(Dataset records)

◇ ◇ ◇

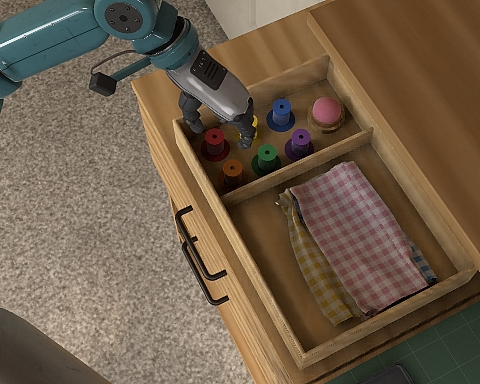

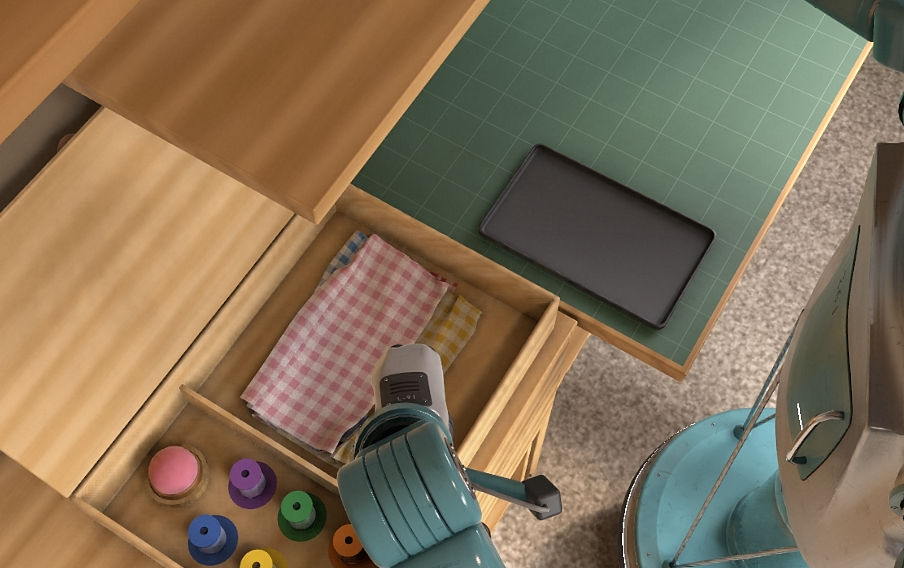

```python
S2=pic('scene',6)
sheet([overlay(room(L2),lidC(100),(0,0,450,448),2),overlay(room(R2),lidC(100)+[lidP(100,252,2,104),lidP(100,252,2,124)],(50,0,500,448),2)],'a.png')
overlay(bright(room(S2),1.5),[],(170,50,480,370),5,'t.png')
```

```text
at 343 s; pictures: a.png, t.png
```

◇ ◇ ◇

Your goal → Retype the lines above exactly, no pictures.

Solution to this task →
```python
S2=pic('scene',6)
sheet([overlay(room(L2),lidC(100),(0,0,450,448),2),overlay(room(R2),lidC(100)+[lidP(100,252,2,104),lidP(100,252,2,124)],(50,0,500,448),2)],'a.png')
overlay(bright(room(S2),1.5),[],(170,50,480,370),5,'t.png')
```

```text
at 343 s; pictures: a.png, t.png
```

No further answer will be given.